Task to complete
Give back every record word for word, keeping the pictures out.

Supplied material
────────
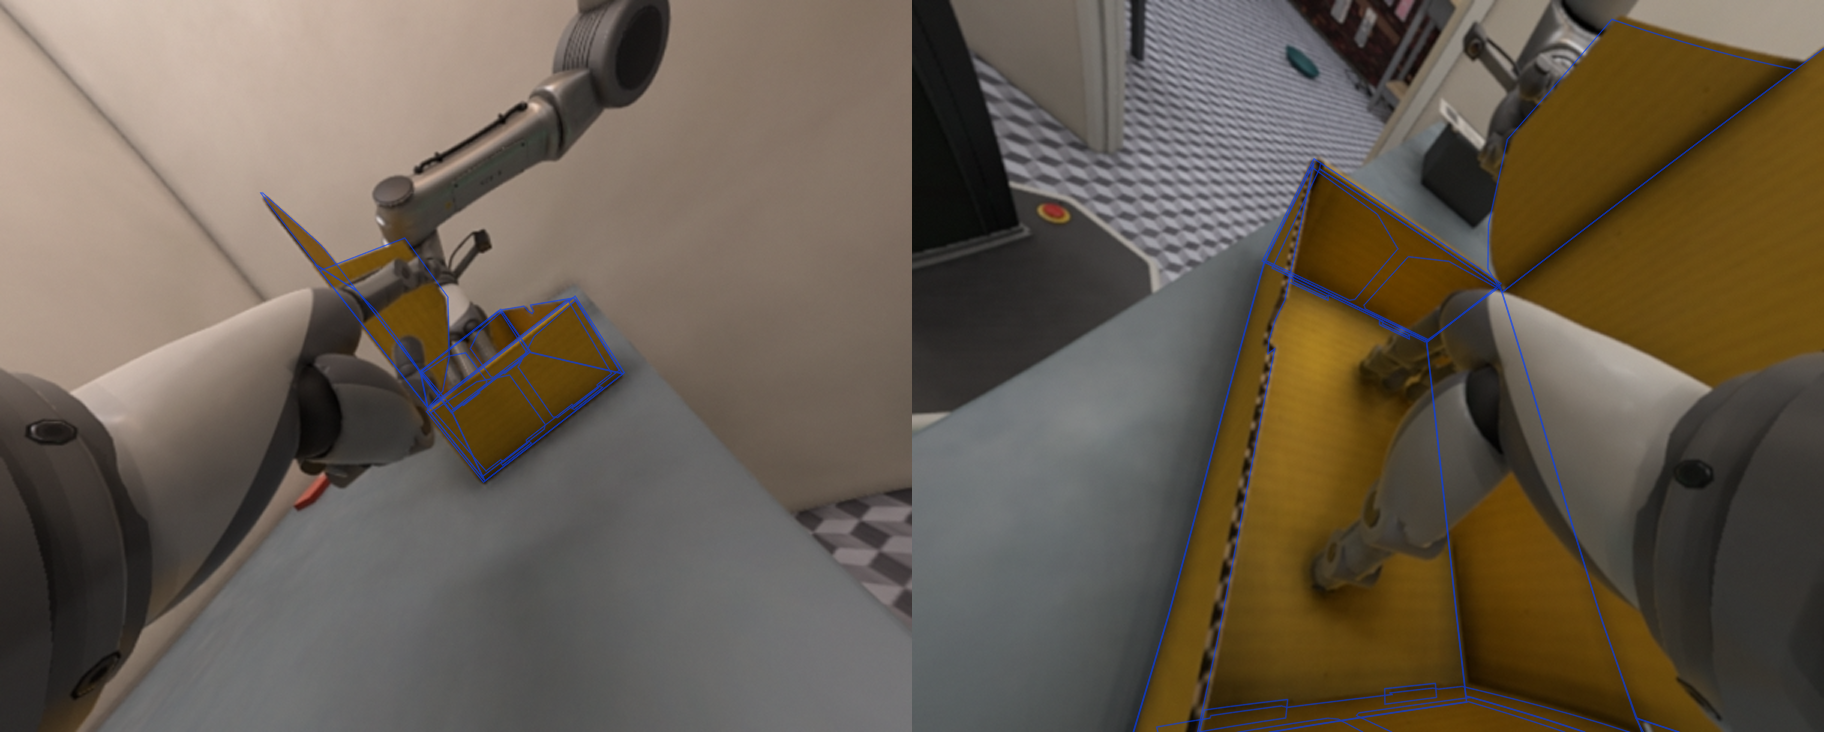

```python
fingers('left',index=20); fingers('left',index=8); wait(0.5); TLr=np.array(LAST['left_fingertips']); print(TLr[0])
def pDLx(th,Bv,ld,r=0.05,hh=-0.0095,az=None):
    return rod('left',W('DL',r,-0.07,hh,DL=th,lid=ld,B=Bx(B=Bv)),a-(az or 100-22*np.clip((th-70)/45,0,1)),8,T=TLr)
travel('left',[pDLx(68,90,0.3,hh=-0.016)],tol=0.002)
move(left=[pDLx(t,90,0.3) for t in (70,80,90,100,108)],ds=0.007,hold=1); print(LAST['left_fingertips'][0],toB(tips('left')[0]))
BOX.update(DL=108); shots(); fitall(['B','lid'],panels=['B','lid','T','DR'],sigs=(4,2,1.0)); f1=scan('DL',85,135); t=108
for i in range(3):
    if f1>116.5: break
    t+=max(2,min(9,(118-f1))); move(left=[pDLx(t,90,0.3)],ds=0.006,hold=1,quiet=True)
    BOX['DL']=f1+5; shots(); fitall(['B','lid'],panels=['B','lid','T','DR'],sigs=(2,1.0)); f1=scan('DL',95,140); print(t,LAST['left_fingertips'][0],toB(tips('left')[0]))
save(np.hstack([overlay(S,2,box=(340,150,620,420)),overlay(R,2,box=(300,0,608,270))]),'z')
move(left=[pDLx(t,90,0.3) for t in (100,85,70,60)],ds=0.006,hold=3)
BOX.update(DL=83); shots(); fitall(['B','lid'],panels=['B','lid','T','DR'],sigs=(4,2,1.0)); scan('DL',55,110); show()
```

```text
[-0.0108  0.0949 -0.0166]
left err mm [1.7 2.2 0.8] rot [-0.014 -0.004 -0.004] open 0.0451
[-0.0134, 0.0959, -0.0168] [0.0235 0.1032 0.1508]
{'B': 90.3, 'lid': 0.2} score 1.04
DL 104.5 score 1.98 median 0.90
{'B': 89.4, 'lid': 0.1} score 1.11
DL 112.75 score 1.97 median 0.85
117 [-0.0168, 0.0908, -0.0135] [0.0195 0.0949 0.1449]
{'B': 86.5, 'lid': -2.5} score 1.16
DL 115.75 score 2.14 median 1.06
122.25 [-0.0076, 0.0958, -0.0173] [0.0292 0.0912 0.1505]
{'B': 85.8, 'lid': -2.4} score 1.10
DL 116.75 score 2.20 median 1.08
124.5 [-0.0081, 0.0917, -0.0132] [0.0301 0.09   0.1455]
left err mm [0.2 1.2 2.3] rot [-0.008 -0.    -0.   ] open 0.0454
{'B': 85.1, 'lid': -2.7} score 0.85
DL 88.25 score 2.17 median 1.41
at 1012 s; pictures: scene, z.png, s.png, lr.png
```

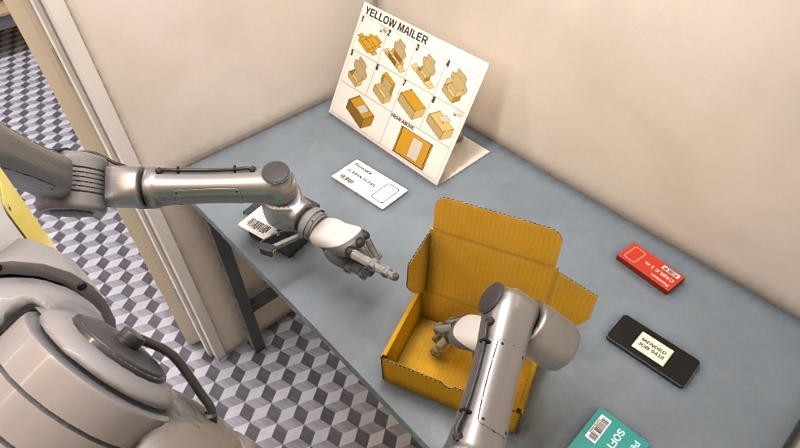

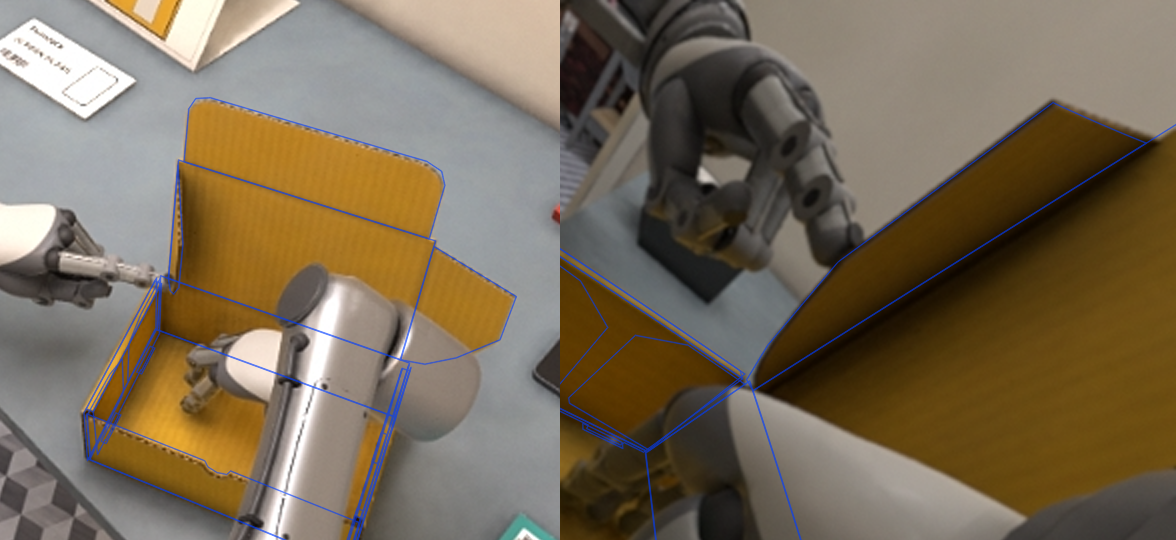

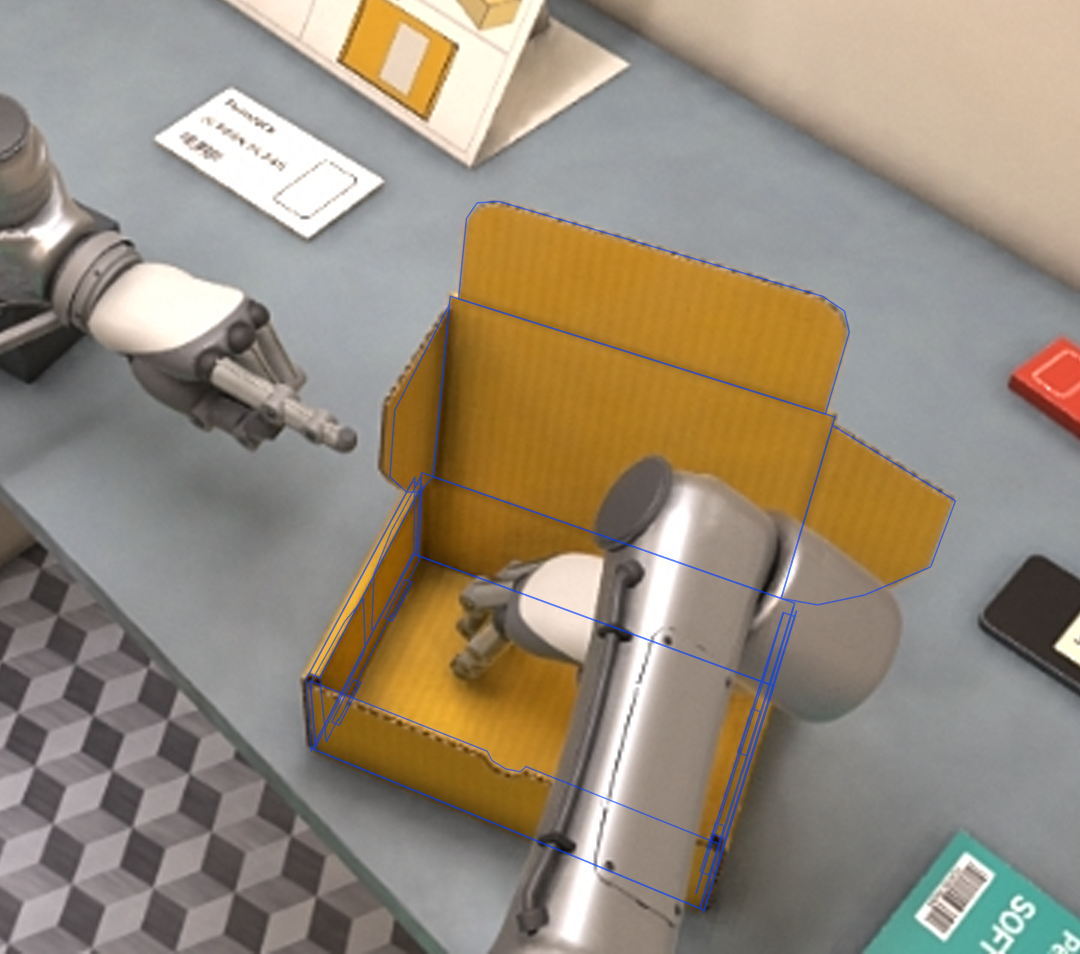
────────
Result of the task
```python
fingers('left',index=20); fingers('left',index=8); wait(0.5); TLr=np.array(LAST['left_fingertips']); print(TLr[0])
def pDLx(th,Bv,ld,r=0.05,hh=-0.0095,az=None):
    return rod('left',W('DL',r,-0.07,hh,DL=th,lid=ld,B=Bx(B=Bv)),a-(az or 100-22*np.clip((th-70)/45,0,1)),8,T=TLr)
travel('left',[pDLx(68,90,0.3,hh=-0.016)],tol=0.002)
move(left=[pDLx(t,90,0.3) for t in (70,80,90,100,108)],ds=0.007,hold=1); print(LAST['left_fingertips'][0],toB(tips('left')[0]))
BOX.update(DL=108); shots(); fitall(['B','lid'],panels=['B','lid','T','DR'],sigs=(4,2,1.0)); f1=scan('DL',85,135); t=108
for i in range(3):
    if f1>116.5: break
    t+=max(2,min(9,(118-f1))); move(left=[pDLx(t,90,0.3)],ds=0.006,hold=1,quiet=True)
    BOX['DL']=f1+5; shots(); fitall(['B','lid'],panels=['B','lid','T','DR'],sigs=(2,1.0)); f1=scan('DL',95,140); print(t,LAST['left_fingertips'][0],toB(tips('left')[0]))
save(np.hstack([overlay(S,2,box=(340,150,620,420)),overlay(R,2,box=(300,0,608,270))]),'z')
move(left=[pDLx(t,90,0.3) for t in (100,85,70,60)],ds=0.006,hold=3)
BOX.update(DL=83); shots(); fitall(['B','lid'],panels=['B','lid','T','DR'],sigs=(4,2,1.0)); scan('DL',55,110); show()
```

```text
[-0.0108  0.0949 -0.0166]
left err mm [1.7 2.2 0.8] rot [-0.014 -0.004 -0.004] open 0.0451
[-0.0134, 0.0959, -0.0168] [0.0235 0.1032 0.1508]
{'B': 90.3, 'lid': 0.2} score 1.04
DL 104.5 score 1.98 median 0.90
{'B': 89.4, 'lid': 0.1} score 1.11
DL 112.75 score 1.97 median 0.85
117 [-0.0168, 0.0908, -0.0135] [0.0195 0.0949 0.1449]
{'B': 86.5, 'lid': -2.5} score 1.16
DL 115.75 score 2.14 median 1.06
122.25 [-0.0076, 0.0958, -0.0173] [0.0292 0.0912 0.1505]
{'B': 85.8, 'lid': -2.4} score 1.10
DL 116.75 score 2.20 median 1.08
124.5 [-0.0081, 0.0917, -0.0132] [0.0301 0.09   0.1455]
left err mm [0.2 1.2 2.3] rot [-0.008 -0.    -0.   ] open 0.0454
{'B': 85.1, 'lid': -2.7} score 0.85
DL 88.25 score 2.17 median 1.41
at 1012 s; pictures: scene, z.png, s.png, lr.png
```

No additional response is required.